Most restaurants, cafés, even bars offer this set-price three course option, usually at lunch. The price normally includes bread, wine or beer (or a non-alcoholic drink). Standards vary, but generally speaking you get what you pay for. The choice of first courses typically includes soup or paella , while the main meal consists of a fish or meat dish. Coffee is sometimes offered instead of dessert.
If you’re not feeling hungry enough for a full three course lunch, the plato combinado will probably suffice. This is a one course meal, with a little extra, for example a drink, salad or dessert.
Nowadays the distinction between the two is largely artificial, though as a rule of thumb, a taberna will have a bar counter and will offer cheaper meals, served in a more informal atmosphere.

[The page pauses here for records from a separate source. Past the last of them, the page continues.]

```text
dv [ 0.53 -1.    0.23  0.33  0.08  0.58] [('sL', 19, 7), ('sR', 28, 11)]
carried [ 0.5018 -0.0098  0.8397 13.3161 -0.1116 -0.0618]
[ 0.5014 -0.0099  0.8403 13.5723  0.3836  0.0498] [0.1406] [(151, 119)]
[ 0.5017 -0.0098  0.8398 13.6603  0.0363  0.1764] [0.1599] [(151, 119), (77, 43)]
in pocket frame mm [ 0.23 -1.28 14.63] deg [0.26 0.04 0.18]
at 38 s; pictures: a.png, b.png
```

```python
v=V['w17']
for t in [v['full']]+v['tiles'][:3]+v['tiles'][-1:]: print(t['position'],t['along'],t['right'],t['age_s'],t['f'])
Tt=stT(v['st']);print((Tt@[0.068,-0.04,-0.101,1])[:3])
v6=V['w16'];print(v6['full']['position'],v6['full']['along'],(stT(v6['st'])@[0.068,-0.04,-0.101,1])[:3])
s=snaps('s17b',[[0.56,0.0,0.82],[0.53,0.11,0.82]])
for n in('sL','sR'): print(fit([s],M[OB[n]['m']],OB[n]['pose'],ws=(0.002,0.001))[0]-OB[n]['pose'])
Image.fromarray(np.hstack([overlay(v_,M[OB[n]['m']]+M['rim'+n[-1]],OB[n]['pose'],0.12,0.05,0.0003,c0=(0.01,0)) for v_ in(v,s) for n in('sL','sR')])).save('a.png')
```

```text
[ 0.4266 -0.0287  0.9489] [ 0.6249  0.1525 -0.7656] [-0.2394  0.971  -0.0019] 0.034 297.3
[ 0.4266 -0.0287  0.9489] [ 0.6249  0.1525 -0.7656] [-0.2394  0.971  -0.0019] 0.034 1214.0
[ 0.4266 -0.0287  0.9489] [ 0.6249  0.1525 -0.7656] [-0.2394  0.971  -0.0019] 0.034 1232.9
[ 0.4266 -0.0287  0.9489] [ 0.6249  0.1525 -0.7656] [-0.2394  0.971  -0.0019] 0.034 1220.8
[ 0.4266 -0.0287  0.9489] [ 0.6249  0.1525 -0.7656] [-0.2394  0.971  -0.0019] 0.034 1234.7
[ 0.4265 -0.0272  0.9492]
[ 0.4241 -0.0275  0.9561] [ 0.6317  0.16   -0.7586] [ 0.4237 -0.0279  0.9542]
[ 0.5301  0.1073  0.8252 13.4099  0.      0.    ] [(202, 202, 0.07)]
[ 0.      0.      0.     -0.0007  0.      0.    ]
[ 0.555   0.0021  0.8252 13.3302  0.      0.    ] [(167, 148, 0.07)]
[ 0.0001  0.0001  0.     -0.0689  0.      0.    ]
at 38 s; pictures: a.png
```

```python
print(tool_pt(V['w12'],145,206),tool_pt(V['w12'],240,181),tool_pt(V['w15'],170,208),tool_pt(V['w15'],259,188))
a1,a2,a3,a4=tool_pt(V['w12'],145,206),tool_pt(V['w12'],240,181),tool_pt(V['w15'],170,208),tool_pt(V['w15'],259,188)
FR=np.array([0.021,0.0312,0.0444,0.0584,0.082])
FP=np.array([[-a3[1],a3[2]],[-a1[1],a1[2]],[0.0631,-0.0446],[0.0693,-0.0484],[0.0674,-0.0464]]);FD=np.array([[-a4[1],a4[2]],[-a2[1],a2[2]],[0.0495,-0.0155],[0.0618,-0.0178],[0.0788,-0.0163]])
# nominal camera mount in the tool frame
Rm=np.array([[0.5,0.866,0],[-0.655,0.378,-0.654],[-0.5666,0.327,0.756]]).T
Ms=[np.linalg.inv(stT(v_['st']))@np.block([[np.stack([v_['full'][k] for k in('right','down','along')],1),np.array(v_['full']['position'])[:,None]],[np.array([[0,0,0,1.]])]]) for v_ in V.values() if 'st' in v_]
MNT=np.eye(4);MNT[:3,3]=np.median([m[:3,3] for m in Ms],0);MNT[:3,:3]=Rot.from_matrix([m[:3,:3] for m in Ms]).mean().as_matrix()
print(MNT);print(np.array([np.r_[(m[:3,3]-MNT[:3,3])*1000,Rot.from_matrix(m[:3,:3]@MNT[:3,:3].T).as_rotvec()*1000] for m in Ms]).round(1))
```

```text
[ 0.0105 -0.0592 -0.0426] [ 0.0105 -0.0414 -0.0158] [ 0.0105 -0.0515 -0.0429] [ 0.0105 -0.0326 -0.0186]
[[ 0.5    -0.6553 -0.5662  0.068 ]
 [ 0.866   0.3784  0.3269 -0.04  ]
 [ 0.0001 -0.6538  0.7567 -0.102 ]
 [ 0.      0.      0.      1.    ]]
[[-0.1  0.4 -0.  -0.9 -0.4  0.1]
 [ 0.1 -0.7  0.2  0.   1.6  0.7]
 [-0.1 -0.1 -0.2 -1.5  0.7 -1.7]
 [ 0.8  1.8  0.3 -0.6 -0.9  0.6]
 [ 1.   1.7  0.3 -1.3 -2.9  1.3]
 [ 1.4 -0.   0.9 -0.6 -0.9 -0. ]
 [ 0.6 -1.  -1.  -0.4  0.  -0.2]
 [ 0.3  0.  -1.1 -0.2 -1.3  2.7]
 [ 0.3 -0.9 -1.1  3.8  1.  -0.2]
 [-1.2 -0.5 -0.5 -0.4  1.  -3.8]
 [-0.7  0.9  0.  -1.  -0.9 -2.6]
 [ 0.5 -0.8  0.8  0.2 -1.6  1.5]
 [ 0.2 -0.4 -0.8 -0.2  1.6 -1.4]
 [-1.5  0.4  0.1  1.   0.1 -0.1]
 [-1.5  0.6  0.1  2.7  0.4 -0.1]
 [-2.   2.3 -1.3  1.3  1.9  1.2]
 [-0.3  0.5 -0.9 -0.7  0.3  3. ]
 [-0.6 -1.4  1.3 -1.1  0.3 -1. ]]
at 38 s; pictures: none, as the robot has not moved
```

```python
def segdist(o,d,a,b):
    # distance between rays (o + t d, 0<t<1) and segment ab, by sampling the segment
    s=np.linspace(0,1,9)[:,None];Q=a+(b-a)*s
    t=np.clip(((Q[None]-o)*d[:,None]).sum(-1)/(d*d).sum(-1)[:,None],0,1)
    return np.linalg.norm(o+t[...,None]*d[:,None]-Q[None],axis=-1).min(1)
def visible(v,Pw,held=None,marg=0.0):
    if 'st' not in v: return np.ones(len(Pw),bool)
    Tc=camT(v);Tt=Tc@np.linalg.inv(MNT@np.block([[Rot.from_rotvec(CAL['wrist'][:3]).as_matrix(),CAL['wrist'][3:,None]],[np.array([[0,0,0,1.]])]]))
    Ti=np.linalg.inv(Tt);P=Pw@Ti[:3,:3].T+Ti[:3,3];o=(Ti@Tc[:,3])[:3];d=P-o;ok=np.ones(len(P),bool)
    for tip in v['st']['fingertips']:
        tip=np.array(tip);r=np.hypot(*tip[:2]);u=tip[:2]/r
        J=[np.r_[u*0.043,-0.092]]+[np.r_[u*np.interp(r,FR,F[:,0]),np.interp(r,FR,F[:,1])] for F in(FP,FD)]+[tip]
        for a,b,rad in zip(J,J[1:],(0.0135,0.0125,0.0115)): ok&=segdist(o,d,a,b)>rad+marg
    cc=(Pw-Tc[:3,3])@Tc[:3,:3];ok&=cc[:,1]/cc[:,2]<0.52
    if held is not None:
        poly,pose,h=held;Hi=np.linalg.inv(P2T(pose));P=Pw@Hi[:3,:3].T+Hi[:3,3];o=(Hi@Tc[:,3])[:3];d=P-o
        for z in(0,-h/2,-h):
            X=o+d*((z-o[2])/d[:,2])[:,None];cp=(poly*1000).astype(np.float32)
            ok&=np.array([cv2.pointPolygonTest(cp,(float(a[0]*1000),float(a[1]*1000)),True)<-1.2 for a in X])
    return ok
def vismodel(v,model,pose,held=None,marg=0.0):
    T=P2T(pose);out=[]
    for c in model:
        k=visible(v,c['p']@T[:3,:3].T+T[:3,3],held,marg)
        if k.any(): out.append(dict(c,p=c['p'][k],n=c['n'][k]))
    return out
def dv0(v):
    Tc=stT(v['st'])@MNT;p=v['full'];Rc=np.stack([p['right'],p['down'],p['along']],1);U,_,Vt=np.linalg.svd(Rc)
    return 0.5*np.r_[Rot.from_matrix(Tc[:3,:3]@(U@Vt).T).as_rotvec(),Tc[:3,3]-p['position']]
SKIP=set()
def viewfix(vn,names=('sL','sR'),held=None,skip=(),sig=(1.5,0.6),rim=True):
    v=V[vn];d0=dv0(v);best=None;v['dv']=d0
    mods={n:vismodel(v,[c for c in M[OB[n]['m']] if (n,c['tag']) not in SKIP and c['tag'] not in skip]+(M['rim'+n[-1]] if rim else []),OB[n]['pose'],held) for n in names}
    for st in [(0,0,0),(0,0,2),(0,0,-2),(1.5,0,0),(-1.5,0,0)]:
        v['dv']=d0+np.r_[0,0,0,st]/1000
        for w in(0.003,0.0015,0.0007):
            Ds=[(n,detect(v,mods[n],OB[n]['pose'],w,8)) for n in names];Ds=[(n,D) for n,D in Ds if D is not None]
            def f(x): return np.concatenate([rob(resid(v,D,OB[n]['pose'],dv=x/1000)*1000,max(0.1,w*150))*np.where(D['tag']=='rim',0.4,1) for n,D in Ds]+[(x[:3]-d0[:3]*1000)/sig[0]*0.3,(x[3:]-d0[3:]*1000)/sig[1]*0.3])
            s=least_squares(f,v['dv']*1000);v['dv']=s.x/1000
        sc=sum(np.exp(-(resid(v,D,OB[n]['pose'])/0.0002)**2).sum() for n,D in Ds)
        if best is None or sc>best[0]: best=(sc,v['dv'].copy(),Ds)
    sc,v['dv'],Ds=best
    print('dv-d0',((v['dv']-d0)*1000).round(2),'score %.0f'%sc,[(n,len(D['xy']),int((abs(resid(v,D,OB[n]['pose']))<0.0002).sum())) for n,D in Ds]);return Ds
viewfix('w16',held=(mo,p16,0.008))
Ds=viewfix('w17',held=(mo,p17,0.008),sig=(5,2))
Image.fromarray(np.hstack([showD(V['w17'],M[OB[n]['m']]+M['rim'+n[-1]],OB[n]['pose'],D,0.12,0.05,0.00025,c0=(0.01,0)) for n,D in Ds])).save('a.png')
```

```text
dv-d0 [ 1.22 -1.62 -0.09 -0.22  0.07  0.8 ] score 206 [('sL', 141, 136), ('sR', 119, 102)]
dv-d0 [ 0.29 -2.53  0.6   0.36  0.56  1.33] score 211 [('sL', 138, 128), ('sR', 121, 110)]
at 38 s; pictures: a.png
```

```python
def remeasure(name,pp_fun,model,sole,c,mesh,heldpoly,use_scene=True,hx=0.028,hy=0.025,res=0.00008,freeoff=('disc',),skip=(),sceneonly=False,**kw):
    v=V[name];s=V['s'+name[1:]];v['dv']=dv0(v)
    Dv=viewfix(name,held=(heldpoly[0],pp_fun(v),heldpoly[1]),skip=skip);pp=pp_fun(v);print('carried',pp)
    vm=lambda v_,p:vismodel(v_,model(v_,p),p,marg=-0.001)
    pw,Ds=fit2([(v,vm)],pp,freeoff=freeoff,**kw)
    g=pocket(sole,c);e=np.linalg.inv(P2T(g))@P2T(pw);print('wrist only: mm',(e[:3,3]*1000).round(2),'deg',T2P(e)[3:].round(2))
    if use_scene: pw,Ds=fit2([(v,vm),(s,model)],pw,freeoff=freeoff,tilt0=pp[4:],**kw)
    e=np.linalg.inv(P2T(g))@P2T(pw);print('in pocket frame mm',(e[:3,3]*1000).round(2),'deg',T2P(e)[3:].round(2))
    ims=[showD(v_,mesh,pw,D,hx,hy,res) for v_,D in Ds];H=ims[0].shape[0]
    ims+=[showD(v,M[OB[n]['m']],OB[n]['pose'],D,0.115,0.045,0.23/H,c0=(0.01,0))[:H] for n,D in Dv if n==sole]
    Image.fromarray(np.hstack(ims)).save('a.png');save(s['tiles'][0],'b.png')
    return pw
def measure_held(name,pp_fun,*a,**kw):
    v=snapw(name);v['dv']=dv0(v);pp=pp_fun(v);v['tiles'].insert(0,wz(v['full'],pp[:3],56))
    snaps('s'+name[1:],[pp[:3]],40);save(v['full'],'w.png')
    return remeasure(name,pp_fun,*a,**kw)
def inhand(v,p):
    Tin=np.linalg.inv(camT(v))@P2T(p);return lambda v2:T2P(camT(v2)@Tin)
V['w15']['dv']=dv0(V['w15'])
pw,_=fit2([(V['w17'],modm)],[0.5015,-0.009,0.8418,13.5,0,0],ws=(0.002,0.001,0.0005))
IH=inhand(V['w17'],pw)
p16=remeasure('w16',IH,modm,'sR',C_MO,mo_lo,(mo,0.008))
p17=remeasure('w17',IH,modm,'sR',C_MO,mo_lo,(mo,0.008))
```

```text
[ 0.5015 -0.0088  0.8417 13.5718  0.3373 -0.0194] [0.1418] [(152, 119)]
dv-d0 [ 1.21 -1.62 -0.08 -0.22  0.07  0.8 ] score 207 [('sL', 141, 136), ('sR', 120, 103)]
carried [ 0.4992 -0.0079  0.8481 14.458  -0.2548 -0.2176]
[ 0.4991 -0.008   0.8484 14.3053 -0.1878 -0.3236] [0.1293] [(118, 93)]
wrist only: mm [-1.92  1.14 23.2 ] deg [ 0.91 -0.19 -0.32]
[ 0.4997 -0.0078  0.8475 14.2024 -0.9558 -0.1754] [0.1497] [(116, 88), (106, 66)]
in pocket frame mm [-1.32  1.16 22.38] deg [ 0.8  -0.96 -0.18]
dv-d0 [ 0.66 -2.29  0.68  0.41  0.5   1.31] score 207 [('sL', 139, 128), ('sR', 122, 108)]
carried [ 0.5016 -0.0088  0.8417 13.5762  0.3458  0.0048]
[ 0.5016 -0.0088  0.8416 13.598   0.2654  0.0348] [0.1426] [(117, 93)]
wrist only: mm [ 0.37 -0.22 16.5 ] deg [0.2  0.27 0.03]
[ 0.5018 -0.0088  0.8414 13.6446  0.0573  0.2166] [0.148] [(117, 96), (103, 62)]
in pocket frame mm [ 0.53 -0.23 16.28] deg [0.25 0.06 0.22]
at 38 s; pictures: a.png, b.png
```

While the word taberna suggests an inn or hostelry, more and more modern restaurants are usurping the term.
Before the Civil War there were dozens of cafés around Sol and Gran Vía known as tertulias unofficial discussion clubs where leisurely talk was more important than the drink. Very few have survived – exceptions include the Gijón and the Comercial.
Madrileños are notoriously sweet-toothed and cakes and pastries on sale here will certainly fill a hole if you don’t have the time or appetite for a full sitdown meal. Some pastelerías also sell sandwiches, but only a few have seating areas.
Waiter service is usually efficient until it comes to getting the bill. If you’re in a hurry, either ask for the bill (la cuenta ) with the last course or get the waiter’s attention by calling “perdone, la cuenta” (“excuse me, the bill”). Value Added Tax (IVA) at seven per cent is automatically added to bills, but not a service charge. A tip of up to five per cent is expected.
There are numerous words for bar – bodega , cervecería , tasca , bar de copas or just plain bar . Almost all serve food, usually tapas or other snacks. You pay a little more if you are served at table rather than drink at the counter. Bills are usually paid on leaving the bar, rather than after each round, though in late night bars it’s pay-as-you-buy. Even midweek it’s possible to get a drink up to 1am in most places, and until 3am at weekends. Madrileños still on the town after that time often round off the evening with chocolate con churros – hot chocolate and doughnuts.
There are numerous markets in Madrid selling fruit, vegetables, meat, fish and bread. They’re ideal for picnics and for soaking up the local atmosphere.